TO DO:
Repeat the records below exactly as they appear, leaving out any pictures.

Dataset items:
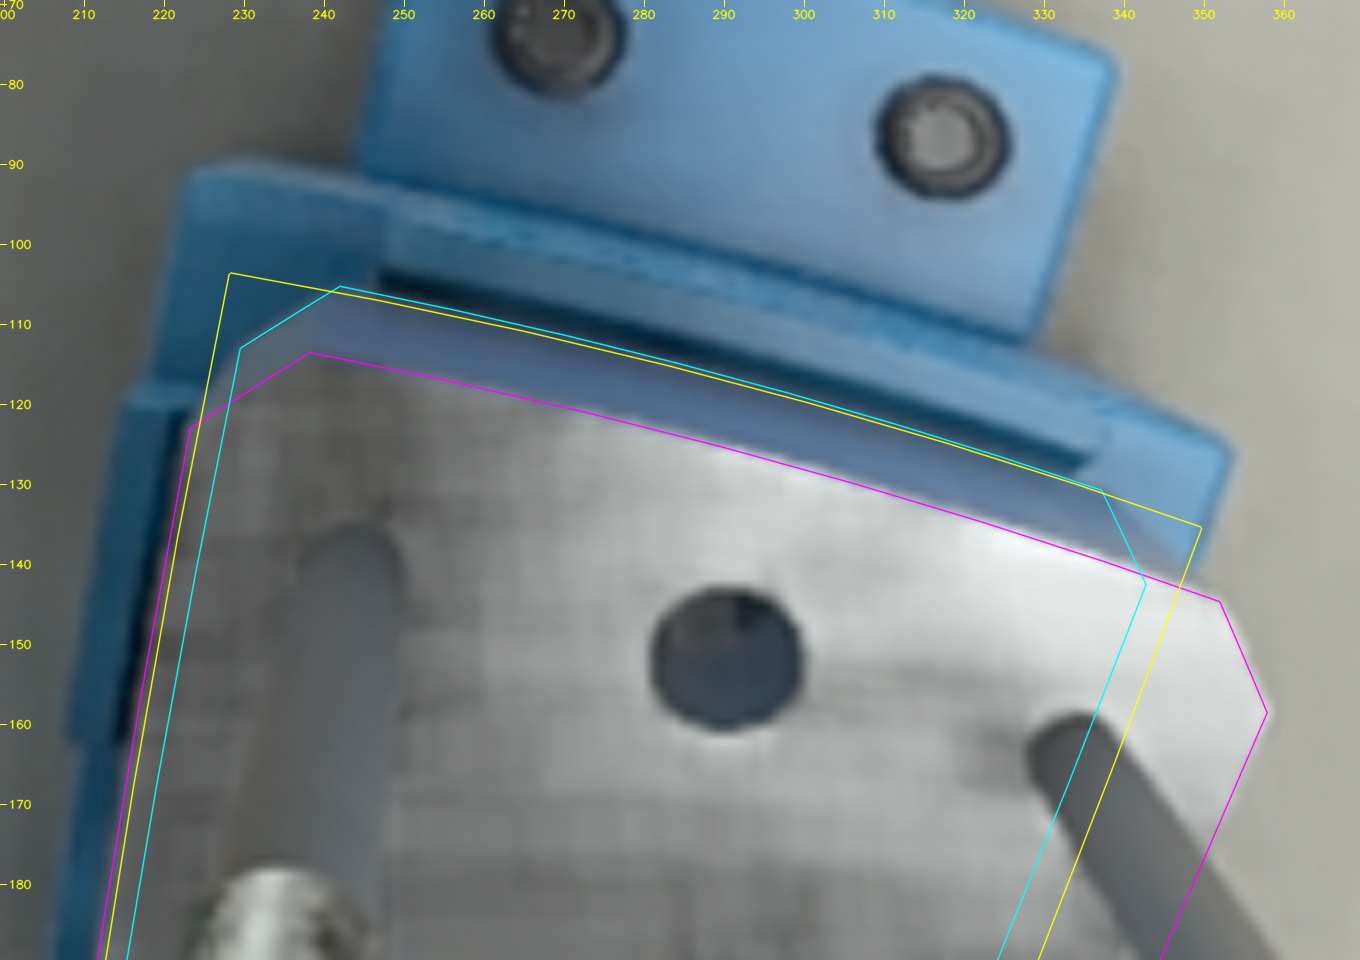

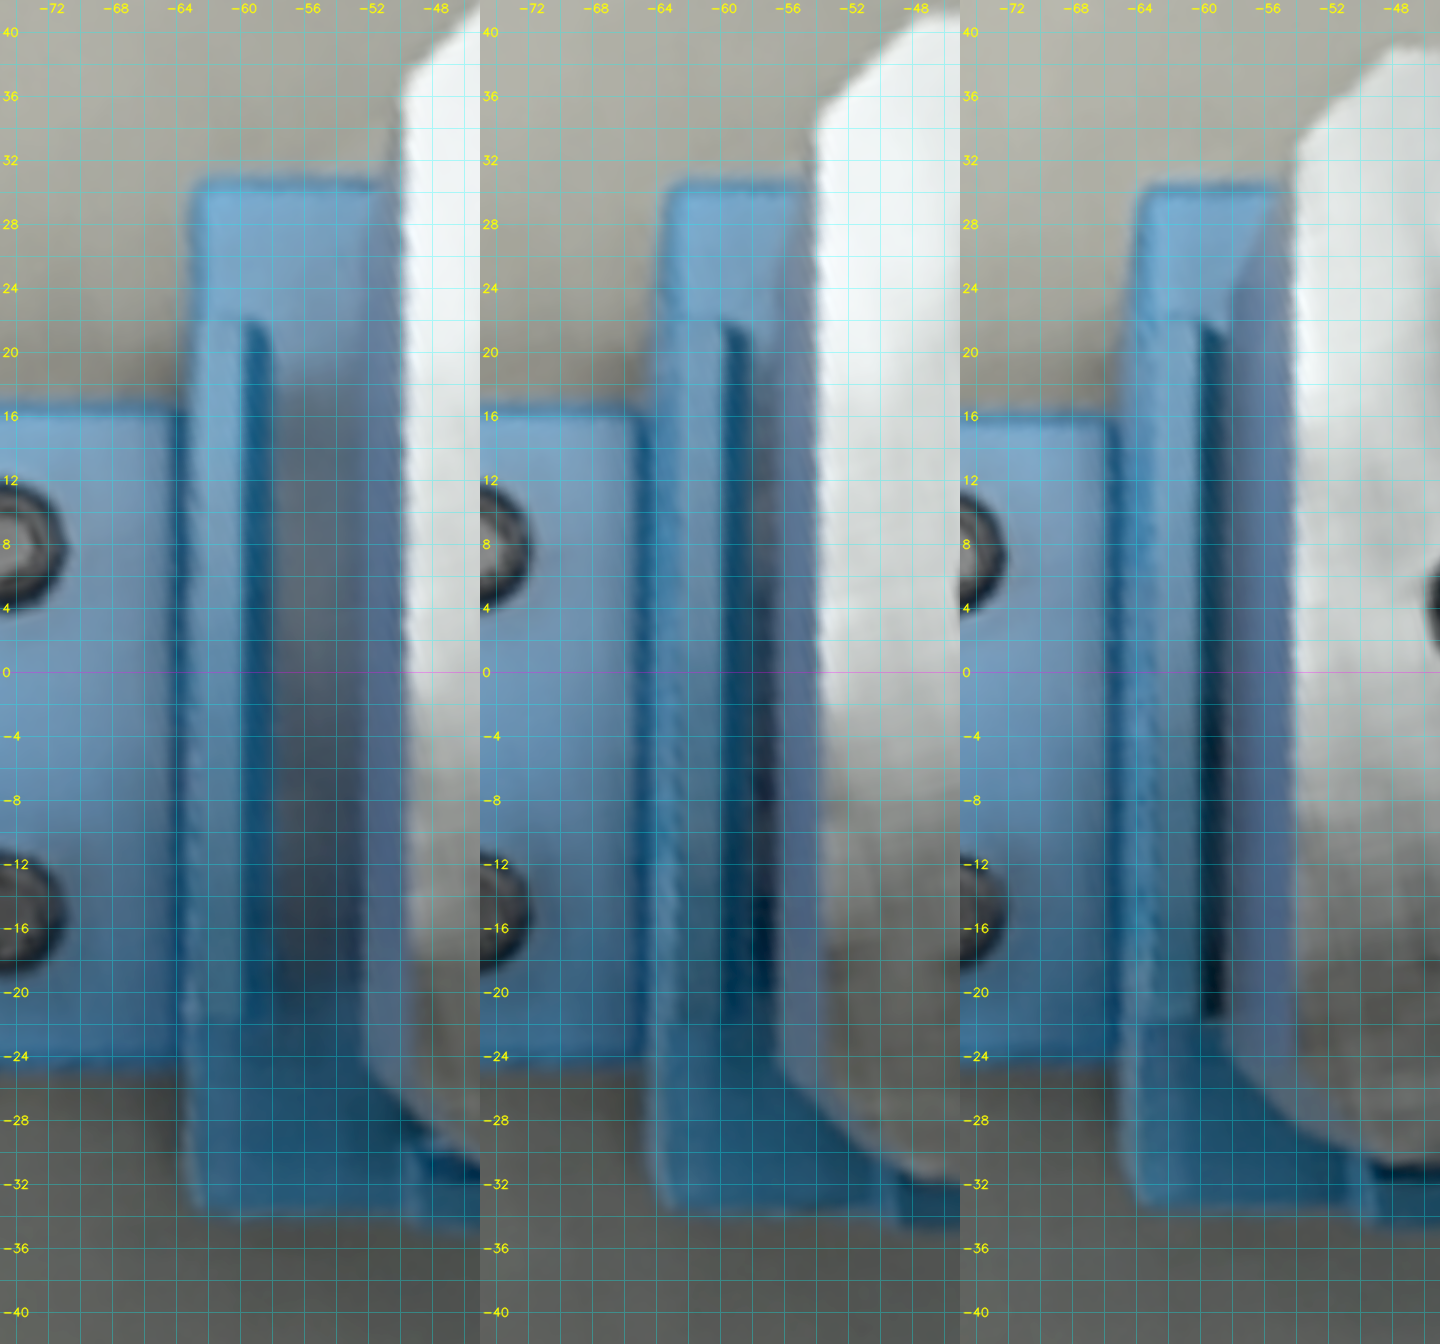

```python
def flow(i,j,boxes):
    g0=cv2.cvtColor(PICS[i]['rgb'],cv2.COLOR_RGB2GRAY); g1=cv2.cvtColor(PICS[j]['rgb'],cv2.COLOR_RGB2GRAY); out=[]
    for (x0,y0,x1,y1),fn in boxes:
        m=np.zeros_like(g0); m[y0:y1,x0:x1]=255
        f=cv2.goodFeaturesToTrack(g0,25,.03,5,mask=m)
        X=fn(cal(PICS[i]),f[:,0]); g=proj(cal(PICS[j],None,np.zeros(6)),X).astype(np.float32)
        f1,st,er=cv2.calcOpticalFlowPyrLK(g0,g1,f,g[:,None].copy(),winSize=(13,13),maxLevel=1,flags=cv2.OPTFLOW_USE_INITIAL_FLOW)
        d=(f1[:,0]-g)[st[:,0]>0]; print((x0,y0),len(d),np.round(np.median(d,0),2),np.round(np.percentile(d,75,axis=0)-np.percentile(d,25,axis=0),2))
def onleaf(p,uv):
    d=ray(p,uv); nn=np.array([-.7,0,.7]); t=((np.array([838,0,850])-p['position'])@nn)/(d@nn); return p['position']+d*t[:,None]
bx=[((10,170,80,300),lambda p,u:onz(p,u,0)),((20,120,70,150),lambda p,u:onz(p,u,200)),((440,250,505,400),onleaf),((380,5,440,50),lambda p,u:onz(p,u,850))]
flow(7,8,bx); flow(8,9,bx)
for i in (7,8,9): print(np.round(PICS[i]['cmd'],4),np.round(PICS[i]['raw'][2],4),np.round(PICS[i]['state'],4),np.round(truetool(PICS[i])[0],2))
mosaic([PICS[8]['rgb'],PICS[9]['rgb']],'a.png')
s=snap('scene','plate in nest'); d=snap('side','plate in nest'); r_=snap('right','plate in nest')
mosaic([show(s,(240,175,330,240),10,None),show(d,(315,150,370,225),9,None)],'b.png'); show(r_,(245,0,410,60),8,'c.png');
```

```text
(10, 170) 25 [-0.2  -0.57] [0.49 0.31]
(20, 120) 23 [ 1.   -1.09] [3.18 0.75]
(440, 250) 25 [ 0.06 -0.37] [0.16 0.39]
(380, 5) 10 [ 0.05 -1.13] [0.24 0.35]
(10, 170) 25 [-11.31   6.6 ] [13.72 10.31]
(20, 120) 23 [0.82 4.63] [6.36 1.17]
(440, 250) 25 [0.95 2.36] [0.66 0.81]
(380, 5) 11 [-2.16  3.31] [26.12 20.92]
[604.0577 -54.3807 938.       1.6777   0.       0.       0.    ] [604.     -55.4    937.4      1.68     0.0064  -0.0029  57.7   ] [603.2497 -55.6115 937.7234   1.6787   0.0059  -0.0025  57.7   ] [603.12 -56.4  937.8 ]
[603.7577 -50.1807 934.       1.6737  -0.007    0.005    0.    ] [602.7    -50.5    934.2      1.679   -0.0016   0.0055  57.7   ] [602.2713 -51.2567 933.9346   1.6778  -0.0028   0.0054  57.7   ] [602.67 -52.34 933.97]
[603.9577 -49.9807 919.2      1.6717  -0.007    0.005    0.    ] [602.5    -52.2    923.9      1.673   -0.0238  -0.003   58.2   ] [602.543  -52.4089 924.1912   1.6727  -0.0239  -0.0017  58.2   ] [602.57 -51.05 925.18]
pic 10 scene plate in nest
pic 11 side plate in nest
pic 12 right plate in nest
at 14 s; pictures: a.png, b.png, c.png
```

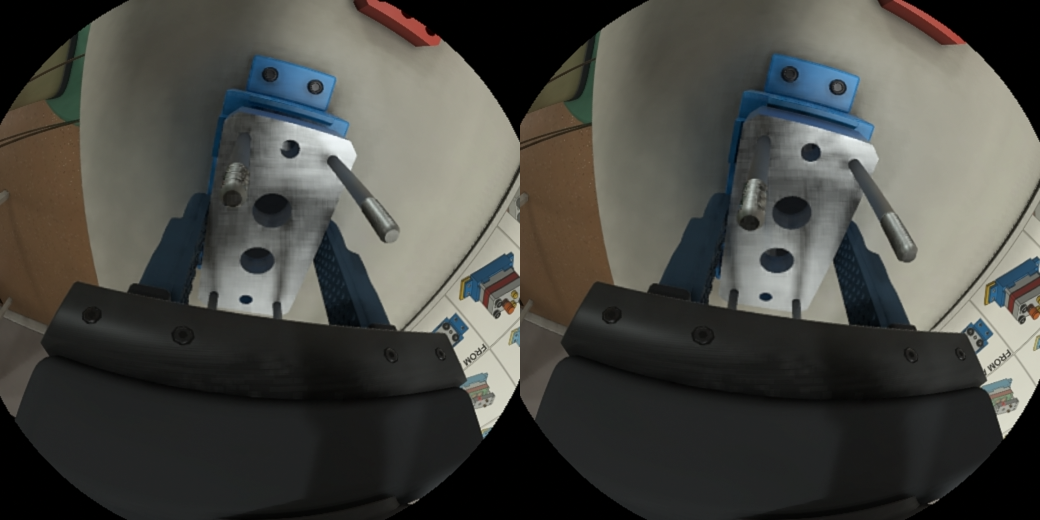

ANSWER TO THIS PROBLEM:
```python
def flow(i,j,boxes):
    g0=cv2.cvtColor(PICS[i]['rgb'],cv2.COLOR_RGB2GRAY); g1=cv2.cvtColor(PICS[j]['rgb'],cv2.COLOR_RGB2GRAY); out=[]
    for (x0,y0,x1,y1),fn in boxes:
        m=np.zeros_like(g0); m[y0:y1,x0:x1]=255
        f=cv2.goodFeaturesToTrack(g0,25,.03,5,mask=m)
        X=fn(cal(PICS[i]),f[:,0]); g=proj(cal(PICS[j],None,np.zeros(6)),X).astype(np.float32)
        f1,st,er=cv2.calcOpticalFlowPyrLK(g0,g1,f,g[:,None].copy(),winSize=(13,13),maxLevel=1,flags=cv2.OPTFLOW_USE_INITIAL_FLOW)
        d=(f1[:,0]-g)[st[:,0]>0]; print((x0,y0),len(d),np.round(np.median(d,0),2),np.round(np.percentile(d,75,axis=0)-np.percentile(d,25,axis=0),2))
def onleaf(p,uv):
    d=ray(p,uv); nn=np.array([-.7,0,.7]); t=((np.array([838,0,850])-p['position'])@nn)/(d@nn); return p['position']+d*t[:,None]
bx=[((10,170,80,300),lambda p,u:onz(p,u,0)),((20,120,70,150),lambda p,u:onz(p,u,200)),((440,250,505,400),onleaf),((380,5,440,50),lambda p,u:onz(p,u,850))]
flow(7,8,bx); flow(8,9,bx)
for i in (7,8,9): print(np.round(PICS[i]['cmd'],4),np.round(PICS[i]['raw'][2],4),np.round(PICS[i]['state'],4),np.round(truetool(PICS[i])[0],2))
mosaic([PICS[8]['rgb'],PICS[9]['rgb']],'a.png')
s=snap('scene','plate in nest'); d=snap('side','plate in nest'); r_=snap('right','plate in nest')
mosaic([show(s,(240,175,330,240),10,None),show(d,(315,150,370,225),9,None)],'b.png'); show(r_,(245,0,410,60),8,'c.png');
```

```text
(10, 170) 25 [-0.2  -0.57] [0.49 0.31]
(20, 120) 23 [ 1.   -1.09] [3.18 0.75]
(440, 250) 25 [ 0.06 -0.37] [0.16 0.39]
(380, 5) 10 [ 0.05 -1.13] [0.24 0.35]
(10, 170) 25 [-11.31   6.6 ] [13.72 10.31]
(20, 120) 23 [0.82 4.63] [6.36 1.17]
(440, 250) 25 [0.95 2.36] [0.66 0.81]
(380, 5) 11 [-2.16  3.31] [26.12 20.92]
[604.0577 -54.3807 938.       1.6777   0.       0.       0.    ] [604.     -55.4    937.4      1.68     0.0064  -0.0029  57.7   ] [603.2497 -55.6115 937.7234   1.6787   0.0059  -0.0025  57.7   ] [603.12 -56.4  937.8 ]
[603.7577 -50.1807 934.       1.6737  -0.007    0.005    0.    ] [602.7    -50.5    934.2      1.679   -0.0016   0.0055  57.7   ] [602.2713 -51.2567 933.9346   1.6778  -0.0028   0.0054  57.7   ] [602.67 -52.34 933.97]
[603.9577 -49.9807 919.2      1.6717  -0.007    0.005    0.    ] [602.5    -52.2    923.9      1.673   -0.0238  -0.003   58.2   ] [602.543  -52.4089 924.1912   1.6727  -0.0239  -0.0017  58.2   ] [602.57 -51.05 925.18]
pic 10 scene plate in nest
pic 11 side plate in nest
pic 12 right plate in nest
at 14 s; pictures: a.png, b.png, c.png
```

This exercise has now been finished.